A London bike shop chain is to close due to "economic conditions", meaning that its four stores and website will cease trading, it was announced on Saturday
As a result, Velorution, which opened its first store on Great Portland Street in 2012, is hosting a closing-down sale from Monday 18 September for "approximately one week" online and in-store, with all stock needing to be sold.
The news comes a month after it was announced that the urban and electric bike retailer was up for sale. The company's four stores are in Chelsea, Marylebone, Islington and London Fields.
The 'sale' page on Velorution's website lists deals on BMC, Orbea, Tern, Wahoo and Abus [at time of writing] - but the brand also stocks the likes of Pashley and Gazelle, and the homepage suggests customers visit to "make us an offer in store".

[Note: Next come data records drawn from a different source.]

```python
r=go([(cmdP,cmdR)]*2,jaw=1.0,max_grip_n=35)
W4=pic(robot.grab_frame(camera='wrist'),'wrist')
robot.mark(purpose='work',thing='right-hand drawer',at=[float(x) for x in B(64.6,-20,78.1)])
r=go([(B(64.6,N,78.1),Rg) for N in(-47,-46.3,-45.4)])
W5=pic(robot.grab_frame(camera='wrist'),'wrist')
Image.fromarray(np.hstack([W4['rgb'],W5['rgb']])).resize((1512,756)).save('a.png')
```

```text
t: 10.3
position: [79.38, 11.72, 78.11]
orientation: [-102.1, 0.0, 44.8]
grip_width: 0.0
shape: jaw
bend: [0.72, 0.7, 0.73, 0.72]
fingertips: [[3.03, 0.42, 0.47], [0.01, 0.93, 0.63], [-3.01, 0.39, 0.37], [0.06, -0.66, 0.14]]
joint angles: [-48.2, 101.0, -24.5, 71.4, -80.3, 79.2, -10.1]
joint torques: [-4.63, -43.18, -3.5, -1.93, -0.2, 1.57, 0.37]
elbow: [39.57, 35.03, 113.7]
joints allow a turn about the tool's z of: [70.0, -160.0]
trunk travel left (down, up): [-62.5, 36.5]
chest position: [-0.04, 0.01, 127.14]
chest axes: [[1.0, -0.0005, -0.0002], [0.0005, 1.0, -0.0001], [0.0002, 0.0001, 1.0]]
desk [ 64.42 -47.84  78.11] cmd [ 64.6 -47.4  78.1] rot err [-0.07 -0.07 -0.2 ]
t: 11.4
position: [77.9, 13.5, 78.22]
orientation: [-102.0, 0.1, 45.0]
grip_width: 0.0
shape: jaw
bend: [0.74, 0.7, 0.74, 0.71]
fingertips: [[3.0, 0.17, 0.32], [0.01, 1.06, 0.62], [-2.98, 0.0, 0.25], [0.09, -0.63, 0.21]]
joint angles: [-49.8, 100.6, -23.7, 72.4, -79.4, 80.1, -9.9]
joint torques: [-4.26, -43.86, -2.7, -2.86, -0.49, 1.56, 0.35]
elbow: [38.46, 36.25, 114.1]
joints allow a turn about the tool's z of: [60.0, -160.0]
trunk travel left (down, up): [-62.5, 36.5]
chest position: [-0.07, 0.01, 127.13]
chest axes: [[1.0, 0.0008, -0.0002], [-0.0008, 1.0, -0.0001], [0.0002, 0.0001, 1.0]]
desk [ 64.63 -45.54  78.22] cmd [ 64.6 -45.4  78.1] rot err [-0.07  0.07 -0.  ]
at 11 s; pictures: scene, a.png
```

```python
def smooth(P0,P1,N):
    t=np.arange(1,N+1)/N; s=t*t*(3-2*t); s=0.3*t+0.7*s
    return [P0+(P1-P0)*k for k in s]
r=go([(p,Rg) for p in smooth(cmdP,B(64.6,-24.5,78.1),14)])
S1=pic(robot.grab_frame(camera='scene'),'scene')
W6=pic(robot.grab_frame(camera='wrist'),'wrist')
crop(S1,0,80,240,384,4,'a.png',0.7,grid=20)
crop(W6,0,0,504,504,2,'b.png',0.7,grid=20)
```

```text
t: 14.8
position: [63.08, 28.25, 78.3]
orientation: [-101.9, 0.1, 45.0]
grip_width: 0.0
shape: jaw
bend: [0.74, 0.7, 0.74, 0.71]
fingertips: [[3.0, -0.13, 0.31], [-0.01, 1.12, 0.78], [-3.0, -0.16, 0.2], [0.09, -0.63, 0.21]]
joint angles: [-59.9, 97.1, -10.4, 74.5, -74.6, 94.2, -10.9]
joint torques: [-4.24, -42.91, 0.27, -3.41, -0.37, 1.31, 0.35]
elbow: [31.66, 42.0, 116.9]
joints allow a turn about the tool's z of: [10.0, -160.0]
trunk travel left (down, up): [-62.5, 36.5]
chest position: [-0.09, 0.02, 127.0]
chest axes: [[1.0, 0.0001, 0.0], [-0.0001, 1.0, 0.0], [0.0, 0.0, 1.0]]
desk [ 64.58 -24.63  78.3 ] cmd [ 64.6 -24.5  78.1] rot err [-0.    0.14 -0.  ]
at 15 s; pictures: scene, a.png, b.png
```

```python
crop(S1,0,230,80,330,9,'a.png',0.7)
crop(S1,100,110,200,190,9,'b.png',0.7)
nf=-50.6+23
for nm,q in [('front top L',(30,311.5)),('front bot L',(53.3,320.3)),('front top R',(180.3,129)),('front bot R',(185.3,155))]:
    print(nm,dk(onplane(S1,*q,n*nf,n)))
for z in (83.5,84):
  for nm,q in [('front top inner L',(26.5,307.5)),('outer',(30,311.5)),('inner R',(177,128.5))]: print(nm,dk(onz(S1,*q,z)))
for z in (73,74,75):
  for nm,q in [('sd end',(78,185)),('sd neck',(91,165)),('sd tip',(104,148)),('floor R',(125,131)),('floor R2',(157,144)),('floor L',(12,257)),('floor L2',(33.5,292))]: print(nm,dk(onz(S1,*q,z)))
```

In a post on LinkedIn titled "The End of the Cycle Lane", Velorution said that it had entered into a process of shutting down its business, and thanked its customers for their support over the past two decades.
The announcement read: "Velorution has been serving the London bike community for nearly 20 years, but sadly due to the economic conditions (which have been particularly harsh on the cycling industry) and circumstances beyond our control (a bus crashing into our Chelsea store certainly didn't help!), we have sadly decided to enter into a programme which will involve the closure of each of Velorution's four shops and its website.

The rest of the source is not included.